Janice Bremner

Personal information
- Nationality: Canadian
- Born: July 15, 1974 (age 51)

Sport
- Sport: Synchronized swimming

Medal record
Representing Canada
Women's synchronized swimming
Olympic Games
| Silver medal – second place | 1996 Atlanta | Team |
World Aquatics Championships
| Silver medal – second place | 1994 Rome | Team |
Pan American Games
| Silver medal – second place | 1995 Mar del Plata | Team |

= Janice Bremner =

Canadian synchronized swimmer

Janice Birch (née Bremner) (born July 15, 1974) was a Canadian competitor and Olympic medalist in synchronized swimming.

== Career ==
Birch began synchronized swimming in the late 1980s, but was most successful in the 1990s. Birch competed with the Canadian Synchronized Swimming Team, where they won a Silver Medal in 1994, at the World Aquatics Championships, and again at the 1995 Pan American Games.

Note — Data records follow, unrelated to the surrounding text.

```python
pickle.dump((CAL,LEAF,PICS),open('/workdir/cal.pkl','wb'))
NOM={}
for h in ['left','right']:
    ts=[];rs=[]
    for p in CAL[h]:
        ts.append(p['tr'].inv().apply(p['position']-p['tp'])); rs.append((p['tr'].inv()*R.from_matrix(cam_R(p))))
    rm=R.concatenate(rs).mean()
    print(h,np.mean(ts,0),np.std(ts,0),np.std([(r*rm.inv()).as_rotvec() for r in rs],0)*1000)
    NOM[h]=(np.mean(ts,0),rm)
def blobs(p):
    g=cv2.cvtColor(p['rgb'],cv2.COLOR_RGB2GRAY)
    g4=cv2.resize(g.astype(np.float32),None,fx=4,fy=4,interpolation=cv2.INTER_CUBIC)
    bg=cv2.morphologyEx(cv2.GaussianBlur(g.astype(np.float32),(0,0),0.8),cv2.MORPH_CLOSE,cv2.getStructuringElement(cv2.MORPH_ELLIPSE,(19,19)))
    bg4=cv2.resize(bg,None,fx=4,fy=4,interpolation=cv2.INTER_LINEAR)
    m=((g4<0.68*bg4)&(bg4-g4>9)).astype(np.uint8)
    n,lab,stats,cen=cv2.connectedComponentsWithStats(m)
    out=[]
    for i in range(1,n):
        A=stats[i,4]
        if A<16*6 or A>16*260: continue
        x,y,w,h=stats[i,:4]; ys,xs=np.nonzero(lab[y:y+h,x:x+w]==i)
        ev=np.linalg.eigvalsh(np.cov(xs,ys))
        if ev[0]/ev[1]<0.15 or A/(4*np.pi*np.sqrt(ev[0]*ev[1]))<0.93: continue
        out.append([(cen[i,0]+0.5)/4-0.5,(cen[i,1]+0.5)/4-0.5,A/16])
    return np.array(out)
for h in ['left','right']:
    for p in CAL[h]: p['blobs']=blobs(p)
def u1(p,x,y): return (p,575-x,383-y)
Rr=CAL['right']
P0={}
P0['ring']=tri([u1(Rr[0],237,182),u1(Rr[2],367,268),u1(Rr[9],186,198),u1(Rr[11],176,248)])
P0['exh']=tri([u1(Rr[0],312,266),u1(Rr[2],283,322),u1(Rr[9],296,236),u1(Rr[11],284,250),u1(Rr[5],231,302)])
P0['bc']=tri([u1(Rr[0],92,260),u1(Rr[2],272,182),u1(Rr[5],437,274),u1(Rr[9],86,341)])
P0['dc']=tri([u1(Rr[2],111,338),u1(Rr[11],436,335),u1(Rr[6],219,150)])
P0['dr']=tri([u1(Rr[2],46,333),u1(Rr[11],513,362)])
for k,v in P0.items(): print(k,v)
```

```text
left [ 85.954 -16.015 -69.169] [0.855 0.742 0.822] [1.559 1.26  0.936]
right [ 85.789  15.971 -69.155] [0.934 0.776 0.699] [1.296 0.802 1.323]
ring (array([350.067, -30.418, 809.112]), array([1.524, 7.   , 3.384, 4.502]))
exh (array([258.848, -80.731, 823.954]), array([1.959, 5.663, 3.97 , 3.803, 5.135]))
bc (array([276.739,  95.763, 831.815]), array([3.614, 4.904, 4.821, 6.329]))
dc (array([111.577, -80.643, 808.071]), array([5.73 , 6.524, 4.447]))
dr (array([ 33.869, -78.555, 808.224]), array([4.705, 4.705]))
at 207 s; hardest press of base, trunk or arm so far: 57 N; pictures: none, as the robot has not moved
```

In the 1996 Summer Olympics in Atlanta, Birch and team members Christine Larsen, Sylvie Fréchette, and Valérie Hould-Marchand, won another Silver Medal. Soon after the 1996 Olympic Games, Birch retired from competitive swimming and began studying at the University of British Columbia. Birch helped carry the Olympic Torch for the 2010 Winter Olympics in Vancouver, British Columbia.

== Personal life ==
Birch graduated from UBC in 1999, and worked in fitness and health education. She now resides with her family in the Lower Mainland in British Columbia and is married with four children.